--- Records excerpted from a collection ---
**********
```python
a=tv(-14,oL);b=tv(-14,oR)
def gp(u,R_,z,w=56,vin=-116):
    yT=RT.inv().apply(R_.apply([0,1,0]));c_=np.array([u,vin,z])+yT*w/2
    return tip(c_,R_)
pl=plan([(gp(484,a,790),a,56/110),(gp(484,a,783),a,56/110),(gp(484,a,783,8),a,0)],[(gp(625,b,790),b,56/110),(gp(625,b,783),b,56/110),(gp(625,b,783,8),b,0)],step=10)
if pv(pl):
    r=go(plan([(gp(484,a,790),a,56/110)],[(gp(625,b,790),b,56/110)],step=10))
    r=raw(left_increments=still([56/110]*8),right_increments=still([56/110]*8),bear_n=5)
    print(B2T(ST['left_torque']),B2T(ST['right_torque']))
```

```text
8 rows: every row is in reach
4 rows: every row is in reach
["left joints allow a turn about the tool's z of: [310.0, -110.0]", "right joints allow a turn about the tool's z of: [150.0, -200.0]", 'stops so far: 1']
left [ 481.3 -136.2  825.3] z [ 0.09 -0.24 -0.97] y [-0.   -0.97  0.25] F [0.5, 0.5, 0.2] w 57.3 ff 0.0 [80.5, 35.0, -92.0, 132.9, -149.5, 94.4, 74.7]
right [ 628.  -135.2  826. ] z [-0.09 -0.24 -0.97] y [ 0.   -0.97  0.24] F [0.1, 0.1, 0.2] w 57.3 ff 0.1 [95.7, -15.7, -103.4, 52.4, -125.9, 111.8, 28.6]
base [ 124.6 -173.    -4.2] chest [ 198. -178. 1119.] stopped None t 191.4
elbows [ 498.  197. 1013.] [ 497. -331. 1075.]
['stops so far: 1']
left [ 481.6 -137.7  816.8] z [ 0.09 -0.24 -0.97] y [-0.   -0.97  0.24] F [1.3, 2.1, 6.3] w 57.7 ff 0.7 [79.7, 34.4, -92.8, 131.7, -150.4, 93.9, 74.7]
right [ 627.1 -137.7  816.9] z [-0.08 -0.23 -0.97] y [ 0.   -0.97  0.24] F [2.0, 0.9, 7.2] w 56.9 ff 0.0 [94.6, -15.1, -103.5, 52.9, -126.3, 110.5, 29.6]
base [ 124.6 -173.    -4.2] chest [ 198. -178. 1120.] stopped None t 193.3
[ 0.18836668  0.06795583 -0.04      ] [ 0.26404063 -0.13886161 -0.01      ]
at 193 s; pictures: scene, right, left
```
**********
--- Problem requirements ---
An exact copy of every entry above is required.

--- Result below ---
```python
a=tv(-14,oL);b=tv(-14,oR)
def gp(u,R_,z,w=56,vin=-116):
    yT=RT.inv().apply(R_.apply([0,1,0]));c_=np.array([u,vin,z])+yT*w/2
    return tip(c_,R_)
pl=plan([(gp(484,a,790),a,56/110),(gp(484,a,783),a,56/110),(gp(484,a,783,8),a,0)],[(gp(625,b,790),b,56/110),(gp(625,b,783),b,56/110),(gp(625,b,783,8),b,0)],step=10)
if pv(pl):
    r=go(plan([(gp(484,a,790),a,56/110)],[(gp(625,b,790),b,56/110)],step=10))
    r=raw(left_increments=still([56/110]*8),right_increments=still([56/110]*8),bear_n=5)
    print(B2T(ST['left_torque']),B2T(ST['right_torque']))
```

```text
8 rows: every row is in reach
4 rows: every row is in reach
["left joints allow a turn about the tool's z of: [310.0, -110.0]", "right joints allow a turn about the tool's z of: [150.0, -200.0]", 'stops so far: 1']
left [ 481.3 -136.2  825.3] z [ 0.09 -0.24 -0.97] y [-0.   -0.97  0.25] F [0.5, 0.5, 0.2] w 57.3 ff 0.0 [80.5, 35.0, -92.0, 132.9, -149.5, 94.4, 74.7]
right [ 628.  -135.2  826. ] z [-0.09 -0.24 -0.97] y [ 0.   -0.97  0.24] F [0.1, 0.1, 0.2] w 57.3 ff 0.1 [95.7, -15.7, -103.4, 52.4, -125.9, 111.8, 28.6]
base [ 124.6 -173.    -4.2] chest [ 198. -178. 1119.] stopped None t 191.4
elbows [ 498.  197. 1013.] [ 497. -331. 1075.]
['stops so far: 1']
left [ 481.6 -137.7  816.8] z [ 0.09 -0.24 -0.97] y [-0.   -0.97  0.24] F [1.3, 2.1, 6.3] w 57.7 ff 0.7 [79.7, 34.4, -92.8, 131.7, -150.4, 93.9, 74.7]
right [ 627.1 -137.7  816.9] z [-0.08 -0.23 -0.97] y [ 0.   -0.97  0.24] F [2.0, 0.9, 7.2] w 56.9 ff 0.0 [94.6, -15.1, -103.5, 52.9, -126.3, 110.5, 29.6]
base [ 124.6 -173.    -4.2] chest [ 198. -178. 1120.] stopped None t 193.3
[ 0.18836668  0.06795583 -0.04      ] [ 0.26404063 -0.13886161 -0.01      ]
at 193 s; pictures: scene, right, left
```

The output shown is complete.